The goal of C++ programming language was to add features that support data abstraction and object oriented concepts to C language.

• Introduction
• Abstraction
• Encapsulation
• Polymorphism

• ---

• Inheritance

Introduction

In the most general sense, a program can be organized in one of two ways: around its code (what is happening) or around its data (who is being affected). Using only structured programming techniques, programs are typically organized around code. This approach can be thought of as "code acting on data." For example, a program written in a structured language such as C is defined by its functions, any of which may operate on any type of data used by the program. Object-oriented programs work the other way around. They are organized around data, with the key principle being "data controlling access to code." In an object-oriented language, you define the data and the routines that are permitted to act on that data. Thus, a data type defines precisely what sort of operations can be applied to that data. To support the principles of object-oriented programming, all OOP languages have three traits in common: encapsulation, polymorphism, and inheritance.

Abstraction

Abstraction is hiding complexity of system from the user. Concept of abstraction relates to the idea of hiding data that are not essential.

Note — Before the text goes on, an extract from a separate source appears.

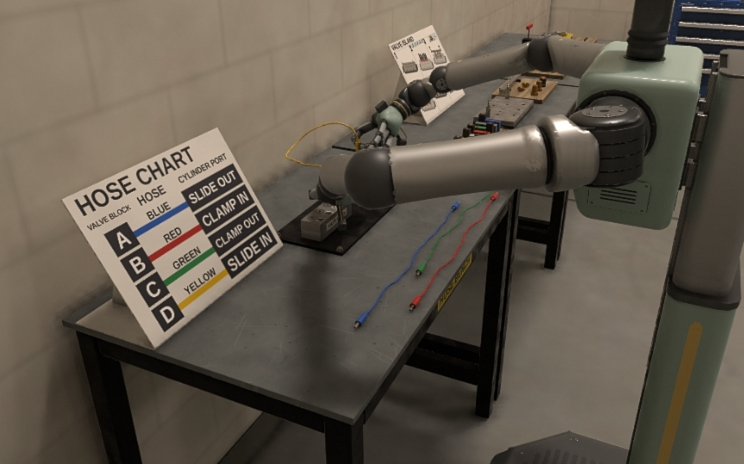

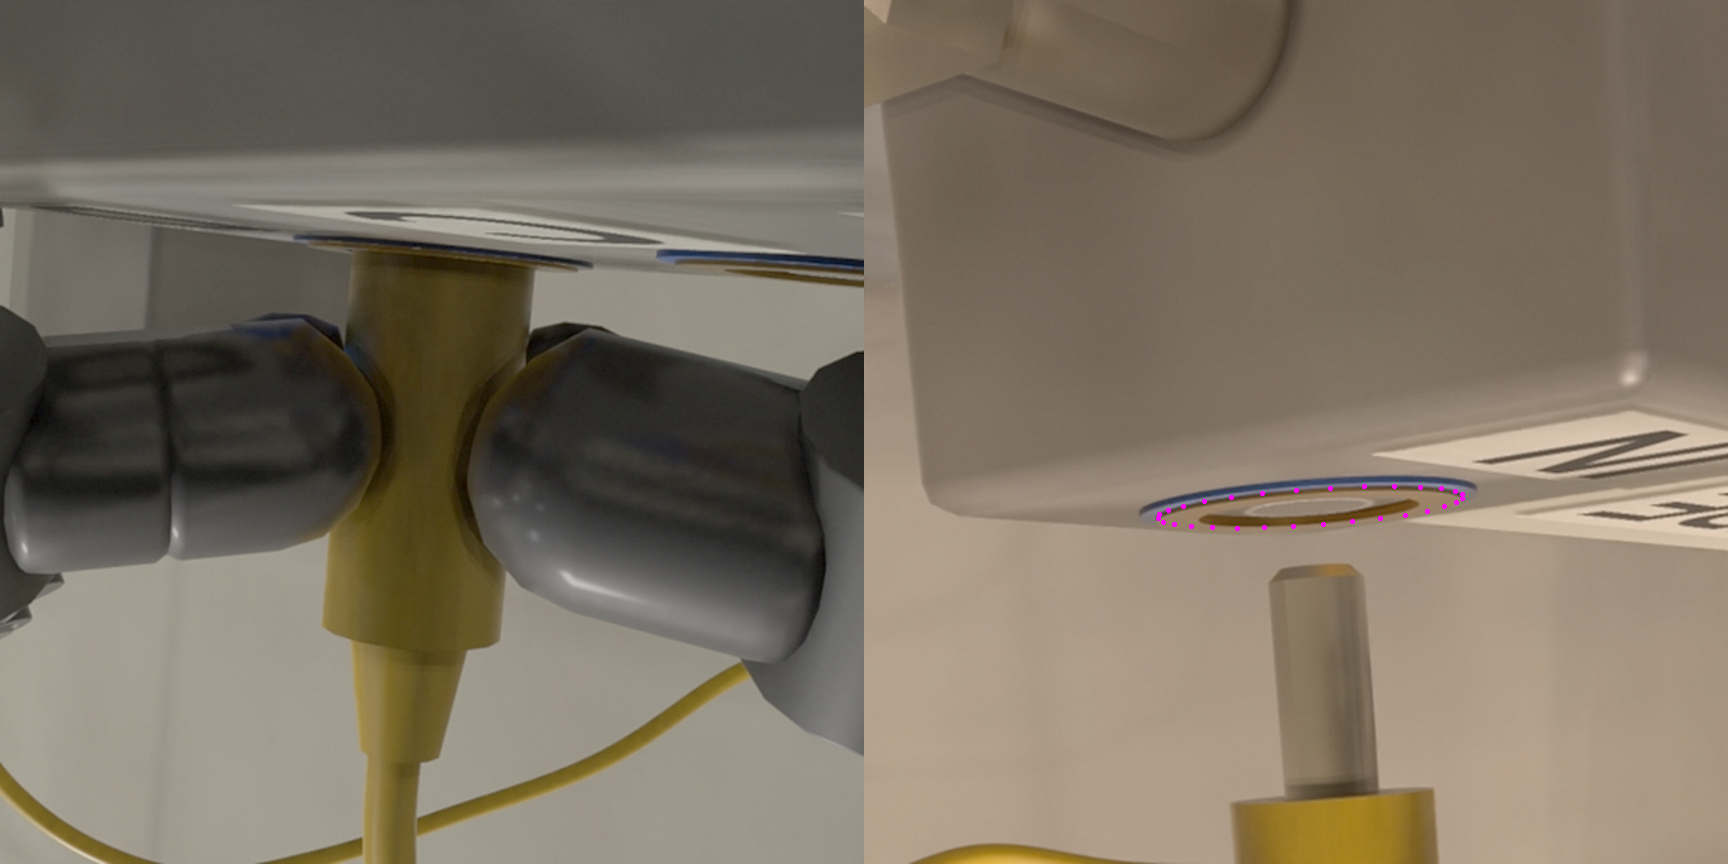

• Data abstraction is a programming (and design) technique that relies on the separation of interface and implementation.
• Let's take one real life example of a TV, which you can turn on and off, change the channel, adjust the volume, and add external components such as speakers, VCRs, and DVD players, BUT you do not know its internal details, that is, you do not know how it receives signals over the air or through a cable, how it translates them, and finally displays them on the screen.
• Thus, we can say a television clearly separates its internal implementation from its external interface and you can play with its interfaces like the power button, channel changer, and volume control without having zero knowledge of its internals.
• Now, if we talk in terms of C++ Programming, C++ classes provides great level of data abstraction. They provide sufficient public methods to the outside world to play with the functionality of the object and to manipulate object data, i.e., state without actually knowing how class has been implemented internally.
• For example, your program can make a call to the sort() function without knowing what algorithm the function actually uses to sort the given values. In fact, the underlying implementation of the sorting functionality could change between releases of the library, and as long as the interface stays the same, your function call will still work.

Encapsulation

Encapsulation is the mechanism that binds together code and the data it manipulates, and keeps both safe from outside interference and misuse. In an object-oriented language, code and data may be combined in such a way that they represent a self-contained “black box".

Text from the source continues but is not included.